Bertemu di Masjid, Kante dan Fans Arsenal Habiskan Waktu Bersama
LONDON, iNews.id – Gelandang Chelsea dan Tim Nasional Prancis N’Golo Kante terkenal sebagai pesepak bola yang ramah terhadap para penggemarnya. Tak hanya penggemar The Blues atau Les Bleus, Kante juga murah hati kepada fans Arsenal.
Beberapa jam usai memperkuat Chelsea bentrok Cardiff City pada pekan kelima Premier League, Sabtu (15/9/2018) siang waktu setempat, Kante berniat pergi ke Paris menggunakan kereta Eurostar dari Stasiun Pancras.
Sialnya, pemain 27 tahun itu ketinggalan kereta. Tak ingin larut dalam kekecewaan, Kante pergi ke sebuah Masjid di daerah Kings Cross. Di sana, dia bertemu fans Arsenal bernama Badlur Rahman Jalil. Setelah beribadah bersama, Jalil mengundang Kante untuk mampir ke rumahnya. Tanpa gengsi, mantan pemain Leicester City itu menerima tawaran tersebut.
“Saya bersama seorang saudara pergi ke masjid pada Sabtu malam untuk beribadah. Di sana saya bertemu Kante dan mengajaknya ibadah bersama. Sebuah ajaran Islam untuk mengundang tamu ke rumah Anda untuk makan malam. Untuk itu saya mengajaknya,” kata Jalil, pria 31 tahun, kepada BBC Sport.
Momen kebersamaan Jalil dengan Kante diabadikan dalam akun Twitter-nya @Jahrul999. Selama di rumahnya, Kante dan Jalil bermain video game FIFA, kemudian menonton acara Match of the Day BBC. Selain itu, Kante juga menyempatkan diri untuk menyantap kari ayam.
“Kante sedang menjalani diet protein jadi kami makan kari ayam. Dia bahkan minum secangkir teh. Dia juga mengalahkan kami semua saat bermain video game FIFA. Ini malam yang sangat menyenangkan,” ungkap Jalil.

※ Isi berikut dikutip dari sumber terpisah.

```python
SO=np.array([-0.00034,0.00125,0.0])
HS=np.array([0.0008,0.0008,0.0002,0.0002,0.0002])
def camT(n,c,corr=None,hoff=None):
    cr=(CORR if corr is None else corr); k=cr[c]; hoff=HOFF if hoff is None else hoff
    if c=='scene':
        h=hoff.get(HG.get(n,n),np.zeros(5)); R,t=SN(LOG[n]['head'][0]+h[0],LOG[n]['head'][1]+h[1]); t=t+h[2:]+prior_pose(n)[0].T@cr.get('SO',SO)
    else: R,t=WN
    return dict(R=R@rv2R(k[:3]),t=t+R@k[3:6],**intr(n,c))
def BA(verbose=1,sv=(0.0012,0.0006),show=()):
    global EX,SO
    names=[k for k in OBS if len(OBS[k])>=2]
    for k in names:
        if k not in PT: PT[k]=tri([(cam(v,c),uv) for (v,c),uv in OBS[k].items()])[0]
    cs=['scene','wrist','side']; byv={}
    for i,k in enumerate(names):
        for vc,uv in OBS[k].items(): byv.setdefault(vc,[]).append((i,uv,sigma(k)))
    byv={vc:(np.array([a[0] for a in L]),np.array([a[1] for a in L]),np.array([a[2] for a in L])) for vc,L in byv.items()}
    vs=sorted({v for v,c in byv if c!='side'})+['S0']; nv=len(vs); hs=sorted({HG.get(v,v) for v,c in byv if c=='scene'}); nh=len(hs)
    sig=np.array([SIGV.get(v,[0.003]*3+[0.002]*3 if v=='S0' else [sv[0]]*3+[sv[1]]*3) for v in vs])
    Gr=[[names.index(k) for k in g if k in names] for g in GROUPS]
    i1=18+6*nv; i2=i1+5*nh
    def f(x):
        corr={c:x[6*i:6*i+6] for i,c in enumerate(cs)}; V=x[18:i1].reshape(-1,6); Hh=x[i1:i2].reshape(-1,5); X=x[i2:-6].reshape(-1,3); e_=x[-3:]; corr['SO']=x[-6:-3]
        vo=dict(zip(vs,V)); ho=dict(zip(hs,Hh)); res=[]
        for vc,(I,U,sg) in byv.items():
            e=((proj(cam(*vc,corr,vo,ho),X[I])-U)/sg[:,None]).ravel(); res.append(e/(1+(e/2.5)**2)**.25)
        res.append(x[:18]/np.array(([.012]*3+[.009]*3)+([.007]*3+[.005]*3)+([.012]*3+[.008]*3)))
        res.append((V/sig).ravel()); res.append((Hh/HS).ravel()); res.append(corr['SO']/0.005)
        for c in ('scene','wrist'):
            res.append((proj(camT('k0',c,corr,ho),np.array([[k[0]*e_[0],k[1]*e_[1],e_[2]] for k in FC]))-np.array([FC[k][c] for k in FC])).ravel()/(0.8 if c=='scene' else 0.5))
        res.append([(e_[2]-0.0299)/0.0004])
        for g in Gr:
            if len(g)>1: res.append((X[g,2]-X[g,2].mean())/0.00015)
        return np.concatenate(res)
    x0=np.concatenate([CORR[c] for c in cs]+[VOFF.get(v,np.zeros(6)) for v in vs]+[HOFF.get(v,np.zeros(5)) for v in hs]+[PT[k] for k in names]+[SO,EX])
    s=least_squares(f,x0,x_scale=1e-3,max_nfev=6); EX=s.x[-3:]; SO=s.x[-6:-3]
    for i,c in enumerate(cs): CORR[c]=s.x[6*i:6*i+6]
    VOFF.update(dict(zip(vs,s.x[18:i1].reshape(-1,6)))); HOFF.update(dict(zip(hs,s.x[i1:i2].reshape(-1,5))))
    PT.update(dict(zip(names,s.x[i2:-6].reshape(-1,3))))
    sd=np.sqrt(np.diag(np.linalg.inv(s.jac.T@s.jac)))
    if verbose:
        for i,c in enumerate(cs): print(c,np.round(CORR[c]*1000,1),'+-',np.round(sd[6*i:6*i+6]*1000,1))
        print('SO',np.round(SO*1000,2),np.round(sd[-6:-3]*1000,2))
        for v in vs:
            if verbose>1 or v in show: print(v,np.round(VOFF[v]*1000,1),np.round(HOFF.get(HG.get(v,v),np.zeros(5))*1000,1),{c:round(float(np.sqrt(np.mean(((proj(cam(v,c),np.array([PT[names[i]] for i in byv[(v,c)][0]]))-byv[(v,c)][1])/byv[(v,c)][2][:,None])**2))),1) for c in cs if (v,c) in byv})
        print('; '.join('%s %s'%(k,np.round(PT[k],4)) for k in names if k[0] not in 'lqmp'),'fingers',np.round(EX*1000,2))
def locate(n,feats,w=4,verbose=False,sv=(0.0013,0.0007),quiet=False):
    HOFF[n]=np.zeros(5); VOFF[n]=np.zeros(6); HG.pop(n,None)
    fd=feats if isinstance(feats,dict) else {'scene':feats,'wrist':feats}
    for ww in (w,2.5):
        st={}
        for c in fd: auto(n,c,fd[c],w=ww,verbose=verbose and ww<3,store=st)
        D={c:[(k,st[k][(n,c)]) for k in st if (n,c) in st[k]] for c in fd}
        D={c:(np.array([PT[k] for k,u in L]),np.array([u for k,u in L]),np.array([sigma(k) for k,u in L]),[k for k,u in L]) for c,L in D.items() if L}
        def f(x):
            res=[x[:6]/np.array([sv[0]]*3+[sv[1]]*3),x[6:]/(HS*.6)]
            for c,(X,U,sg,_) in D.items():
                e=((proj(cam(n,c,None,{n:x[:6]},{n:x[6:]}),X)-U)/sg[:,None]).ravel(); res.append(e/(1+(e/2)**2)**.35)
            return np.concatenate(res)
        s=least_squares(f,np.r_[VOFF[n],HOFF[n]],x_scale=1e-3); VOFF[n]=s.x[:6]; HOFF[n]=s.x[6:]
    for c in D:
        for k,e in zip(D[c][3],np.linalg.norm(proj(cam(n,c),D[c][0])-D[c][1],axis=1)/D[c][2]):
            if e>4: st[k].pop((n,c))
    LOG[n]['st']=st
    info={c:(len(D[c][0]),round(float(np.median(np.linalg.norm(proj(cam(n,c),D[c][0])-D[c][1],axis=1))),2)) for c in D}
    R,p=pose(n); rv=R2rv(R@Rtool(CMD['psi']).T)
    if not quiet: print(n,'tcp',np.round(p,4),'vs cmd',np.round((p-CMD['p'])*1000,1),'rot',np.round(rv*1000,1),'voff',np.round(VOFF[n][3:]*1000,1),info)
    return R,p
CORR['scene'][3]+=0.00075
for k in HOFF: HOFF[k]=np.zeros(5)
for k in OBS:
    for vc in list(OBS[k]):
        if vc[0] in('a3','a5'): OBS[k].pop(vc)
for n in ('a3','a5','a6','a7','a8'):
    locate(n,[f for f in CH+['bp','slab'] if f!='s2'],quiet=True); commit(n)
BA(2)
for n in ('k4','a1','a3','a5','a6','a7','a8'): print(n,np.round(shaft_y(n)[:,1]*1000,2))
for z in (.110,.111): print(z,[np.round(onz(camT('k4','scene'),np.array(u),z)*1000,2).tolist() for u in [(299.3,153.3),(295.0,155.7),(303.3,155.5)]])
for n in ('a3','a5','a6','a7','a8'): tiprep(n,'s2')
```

Nama Kante sebagai pesepak bola mulai bersinar ketika berhasil membawa Leicester juara Premier League 2015/2016. Kesuksesan tersebut membuat Chelsea memboyongnya ke Stamford Bridge semusim kemudian dengan biaya 32 juta poundsterling (Rp628 miliar).
Hebatnya, pada musim perdananya dia langsung membawa The Blues merengkuh titel Premier League. Terbaru, di level timnas, Kante juga berhasil mengantarkan Prancis juara Piala Dunia 2018.